Point n’est donc besoin de souligner que l’ancien président Joseph Kabila a choisi de passer à côté de la République. Il ignore les lois pays qu’il a lui-même promulguées, notamment la Loi sur les partis politiques dont quelques dispositions sont évoquées par le vice-Premier ministre et ministre de l’Intérieur, la loi sur les anciens présidents de la République qui lui exige la retenue et la Constitution qui n’encourage pas les rébellions contre le pays, ni la trahison à l’égard de celui-ci.
Et-ce en son nom personnel que Joseph Kabila a fait toutes ces déclarations accablantes ? Jusqu’où le PPRD n’est-il pas engagé par ceux-ci ? Est-il solidaire de son président et autorité morale du FCC ? Est-ce qu’un opposant rwandais peut tenir pareils propos et rentrer tout bonnement au pays ?

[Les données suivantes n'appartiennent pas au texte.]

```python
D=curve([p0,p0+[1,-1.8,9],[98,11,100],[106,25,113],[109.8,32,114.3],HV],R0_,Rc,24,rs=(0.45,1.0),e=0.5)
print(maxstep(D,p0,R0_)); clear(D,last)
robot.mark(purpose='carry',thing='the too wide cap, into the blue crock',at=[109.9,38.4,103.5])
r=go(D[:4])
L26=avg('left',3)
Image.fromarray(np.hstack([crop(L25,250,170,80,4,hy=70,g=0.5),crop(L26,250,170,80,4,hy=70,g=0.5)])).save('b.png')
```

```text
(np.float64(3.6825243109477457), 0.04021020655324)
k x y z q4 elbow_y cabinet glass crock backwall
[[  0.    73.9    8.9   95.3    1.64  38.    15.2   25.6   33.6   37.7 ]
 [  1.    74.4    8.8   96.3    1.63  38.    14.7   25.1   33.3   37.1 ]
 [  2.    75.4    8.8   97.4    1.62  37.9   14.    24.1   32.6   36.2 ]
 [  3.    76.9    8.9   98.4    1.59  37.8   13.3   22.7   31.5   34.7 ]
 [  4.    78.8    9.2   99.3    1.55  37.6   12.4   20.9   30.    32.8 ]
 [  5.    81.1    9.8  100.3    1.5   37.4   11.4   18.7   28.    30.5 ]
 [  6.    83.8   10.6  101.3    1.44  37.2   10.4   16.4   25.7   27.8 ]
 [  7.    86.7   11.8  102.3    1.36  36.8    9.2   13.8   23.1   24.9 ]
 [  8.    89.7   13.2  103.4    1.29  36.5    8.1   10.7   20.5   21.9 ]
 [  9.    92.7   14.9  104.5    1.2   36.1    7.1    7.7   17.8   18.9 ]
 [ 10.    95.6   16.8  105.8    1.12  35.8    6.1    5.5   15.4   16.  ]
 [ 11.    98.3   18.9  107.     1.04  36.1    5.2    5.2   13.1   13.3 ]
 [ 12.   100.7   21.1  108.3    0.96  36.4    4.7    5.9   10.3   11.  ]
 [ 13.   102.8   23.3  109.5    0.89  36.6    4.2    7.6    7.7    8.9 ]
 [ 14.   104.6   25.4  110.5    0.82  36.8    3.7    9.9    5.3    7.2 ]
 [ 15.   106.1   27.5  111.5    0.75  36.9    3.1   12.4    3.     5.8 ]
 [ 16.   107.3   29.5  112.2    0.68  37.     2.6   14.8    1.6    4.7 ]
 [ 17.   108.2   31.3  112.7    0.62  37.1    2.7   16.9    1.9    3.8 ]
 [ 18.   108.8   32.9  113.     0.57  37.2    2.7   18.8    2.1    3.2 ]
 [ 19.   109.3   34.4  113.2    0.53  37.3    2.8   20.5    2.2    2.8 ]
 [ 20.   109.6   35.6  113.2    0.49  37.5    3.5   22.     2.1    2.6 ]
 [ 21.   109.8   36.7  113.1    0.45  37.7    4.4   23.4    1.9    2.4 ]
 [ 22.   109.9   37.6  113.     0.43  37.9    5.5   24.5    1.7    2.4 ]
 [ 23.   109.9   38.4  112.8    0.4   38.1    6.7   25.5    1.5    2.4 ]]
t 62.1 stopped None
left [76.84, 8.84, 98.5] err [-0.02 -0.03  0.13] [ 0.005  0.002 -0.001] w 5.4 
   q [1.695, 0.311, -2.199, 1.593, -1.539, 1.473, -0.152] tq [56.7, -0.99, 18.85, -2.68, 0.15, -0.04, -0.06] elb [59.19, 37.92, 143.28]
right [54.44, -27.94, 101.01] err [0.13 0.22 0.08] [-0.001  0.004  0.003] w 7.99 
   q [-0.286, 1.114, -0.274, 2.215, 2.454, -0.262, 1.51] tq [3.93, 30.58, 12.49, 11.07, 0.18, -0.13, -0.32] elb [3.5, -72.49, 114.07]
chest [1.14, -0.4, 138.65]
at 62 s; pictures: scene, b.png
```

C’est donc au PPRD de choisir : soit il renoue avec la démocratie et rejette publiquement la dérive belliciste de son fondateur, soit il accepte de mourir politiquement, englouti par la trahison de celui qu’il appelait « Raïs ». Il ne s’agit plus de loyauté, mais de responsabilité historique.
La République ne peut plus faire de compromis avec ceux qui pactisent avec ses bourreaux. Le PPRD non plus. Le choix est cruel, mais nécessaire. Il en va de sa survie. Il en va, surtout, de sa place dans l’histoire du Congo.